Let’s examine the two arguments.

Democracy, as practiced in the USA, continues to evolve. In its most idealistic form, every eligible person would have a direct vote on all matters. As it is, the sheer size of this country has mandated an elected representative form of government to be more efficient and effective. When it works, the majority rule is honored, and election cycles matter.

Then we have those pesky states’ rights built into the Constitution, causing unbalanced votes on universal issues, e.g., women’s reproductive rights. The vast differences across the nation and how people vote on such matters causes fractures in the definition of a democratic ideal within the United States.

What issues are we all united around anyway? As a resident of the “eastern shore," it is difficult for me to feel the pain of my fellow citizens along the Texas border. On the shore, migrant labor is valued. Yet, at times it has been easier to identify with the plight of the Palestinians, over there, than with the Black farmers here at home.

What causes this dissonance?

I think that identity as an “American first” has colored our responses to all issues.

After all, Americans are the best, richest, most powerful, and fill-in-the-blank superlative, that any notion of us missing the mark, of falling below that artificial and inflated narrative, is antithetical to our selfidentity. We stand apart, above "them."
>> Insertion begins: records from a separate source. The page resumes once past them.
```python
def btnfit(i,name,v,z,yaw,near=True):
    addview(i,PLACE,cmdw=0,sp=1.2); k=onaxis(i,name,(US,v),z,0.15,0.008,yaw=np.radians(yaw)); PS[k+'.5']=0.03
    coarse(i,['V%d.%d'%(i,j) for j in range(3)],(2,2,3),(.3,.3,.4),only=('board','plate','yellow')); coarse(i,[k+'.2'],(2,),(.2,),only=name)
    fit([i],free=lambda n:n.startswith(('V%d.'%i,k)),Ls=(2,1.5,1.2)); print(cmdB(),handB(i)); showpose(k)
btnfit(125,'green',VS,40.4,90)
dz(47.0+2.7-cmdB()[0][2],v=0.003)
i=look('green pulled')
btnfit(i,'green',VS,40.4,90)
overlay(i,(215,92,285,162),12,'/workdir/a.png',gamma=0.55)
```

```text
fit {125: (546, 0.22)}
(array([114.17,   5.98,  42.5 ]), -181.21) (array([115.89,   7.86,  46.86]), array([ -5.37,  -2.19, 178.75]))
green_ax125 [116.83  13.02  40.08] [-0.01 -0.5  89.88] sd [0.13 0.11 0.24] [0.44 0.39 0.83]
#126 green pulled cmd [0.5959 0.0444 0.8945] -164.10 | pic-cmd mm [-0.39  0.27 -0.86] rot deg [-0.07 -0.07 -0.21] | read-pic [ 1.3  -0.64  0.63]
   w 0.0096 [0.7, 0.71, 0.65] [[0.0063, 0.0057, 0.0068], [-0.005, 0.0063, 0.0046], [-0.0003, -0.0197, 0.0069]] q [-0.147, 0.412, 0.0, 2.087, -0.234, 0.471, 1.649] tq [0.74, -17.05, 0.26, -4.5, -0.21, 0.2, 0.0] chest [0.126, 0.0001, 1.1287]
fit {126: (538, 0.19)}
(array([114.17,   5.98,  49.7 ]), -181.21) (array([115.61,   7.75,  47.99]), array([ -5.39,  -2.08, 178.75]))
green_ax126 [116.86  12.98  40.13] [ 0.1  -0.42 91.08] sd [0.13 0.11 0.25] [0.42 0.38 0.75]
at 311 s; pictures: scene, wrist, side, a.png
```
I think this mindset may have been adopted by Black Americans more than any other group. We are quick to remind ourselves that we built this country, and therefore we not only own it, but that we may be the only true Americans, aside from the native groups. I’m waiting for a time when a coalition of indigenous people and descendants of the African slave trade take their rightful places as the moral leaders of the new democratic ideal.

Wishful thinking?

On the other hand, taking the country back to some nostalgic time when the nation was smaller, ruled by a few white men whose women knew their place, and when there was still a vast frontier to conquer, with guns, is simply a pipe dream.

Yet, the passions churned up in support of this yearning to return again, has fueled how many voters align with or manufacture issues in search of candidates. These believers are true Americans, too, and their self-identities are equally invested in this false narrative.

What’s left?

The Third World, i.e., any other place not the USA, may dictate how the upcoming election is determined. Every day, bad news from around the world delivers foreboding warnings about how unstable most areas have become; many of these places are racially and ethnically homogenous and they harbor a common hatred of the USA-its democratic ideals, its wealth, etc.

Proxy wars are being waged throughout the middle east, in Africa, in Southeast Asia, and the USA role in each is growing. There are many dirty hands in this bloody business.

It is not so farfetched to think that a November decision may come sooner than the calendared event; that there might be an attack from outside our borders by any one of the other entities, and we will all be forced to vote, in one accord, to save ourselves.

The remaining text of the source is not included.